He’d shown Bill Higgins the surveillance tape of Skins Turner mucking a card. Bill had seen his share of muckers, and he whistled through his teeth when Skins did his switch in plain view of everyone else at the table.
“Guy’s got balls,” Bill said.
“He’s also got tremendous misdirection,” Valentine said.
“How so?”
“Everyone’s watching DeMarco.”
Taking out his cell phone, Bill had put into motion the necessary steps to go into Celebrity’s casino, and arrest Skins Turner. For starters, he alerted the casino’s head of security and explained exactly what Skins was doing. Then he gave a detailed description of what Skins looked like and where he was sitting in the game. More than one cheater had gotten away when a security guard had, in his haste to make a bust, nabbed the wrong person.

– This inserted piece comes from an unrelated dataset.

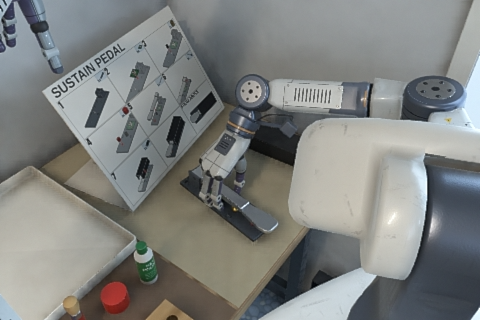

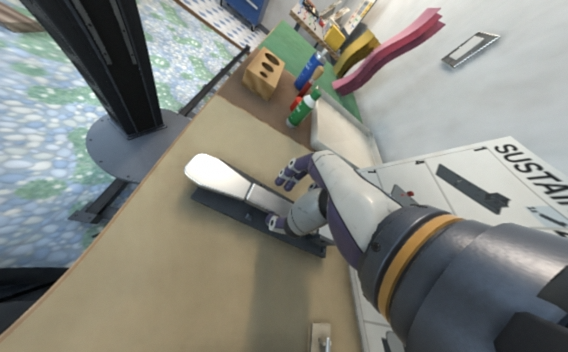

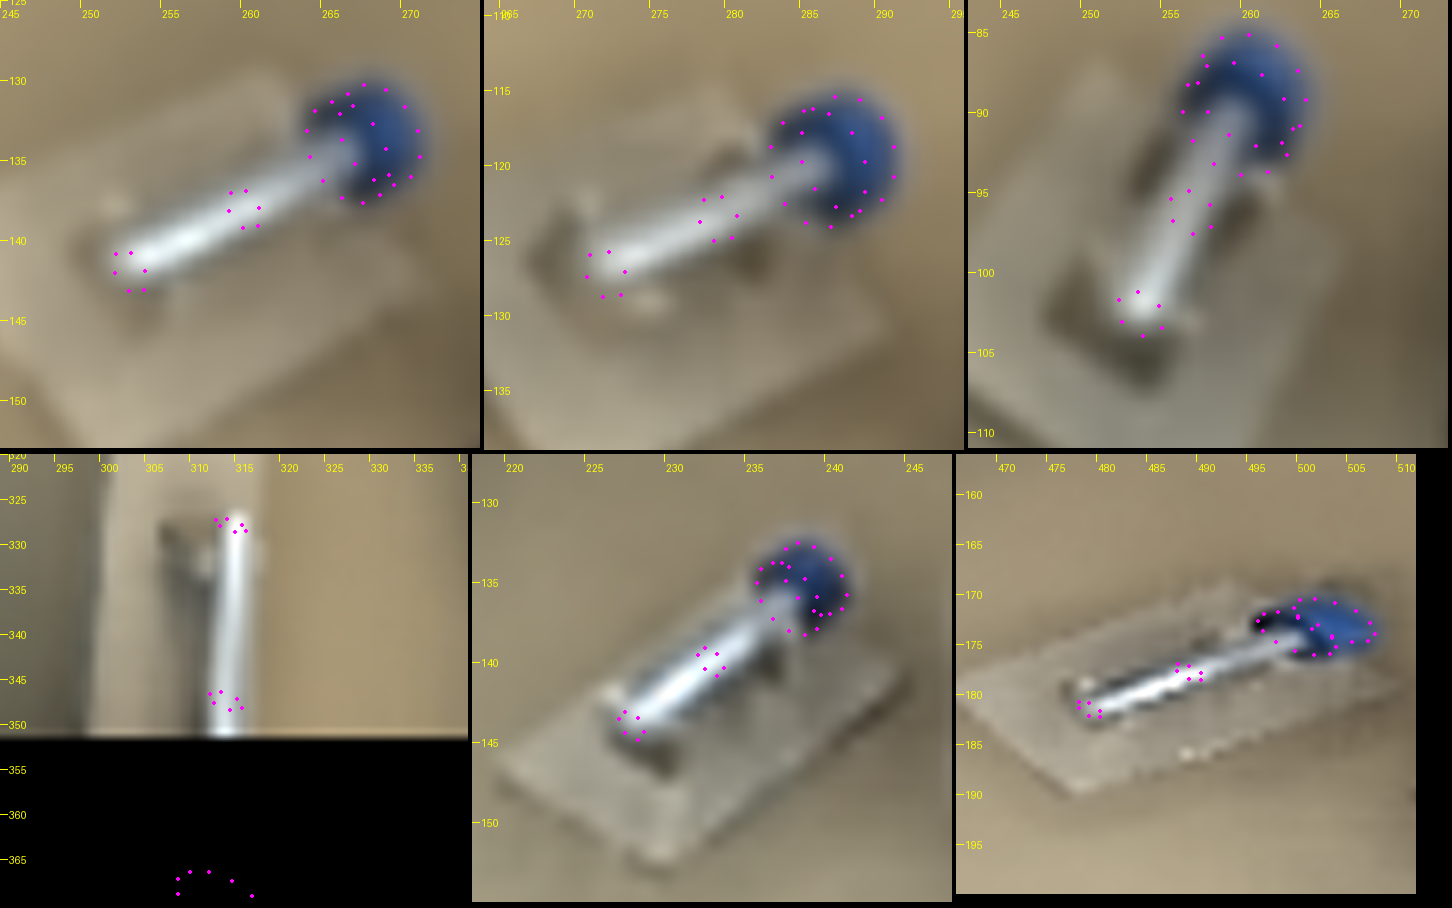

Then Bill called the Metro Las Vegas Police Department and went through the same drill with a sheriff. Skins would eventually end up in the Metro LVPD clink, and Bill didn’t want some judge letting him out on a hundred-dollar bail because the arresting officer hadn’t understood the seriousness of the charge.
The next thing Bill did was invite the other techs in the room to look at the tape of Skins and confirm that cheating was taking place. Juries in Nevada hated the casinos and would not convict a cheater without clear and compelling videotape evidence. A cop’s word simply wasn’t good enough.
Once the techs had agreed Skins was cheating, Bill did a background check on Skins. Nothing could be more helpful to prosecuting Skins than him having a prior conviction for cheating. Bill got Skins’s name and address from the hotel’s reservation department, and then called it in to the police, and his own people. If Skins had ever been arrested, either Metro or the Gaming Control Board would have a record of it.
Ten minutes later, both Metro and the GCB called Bill back.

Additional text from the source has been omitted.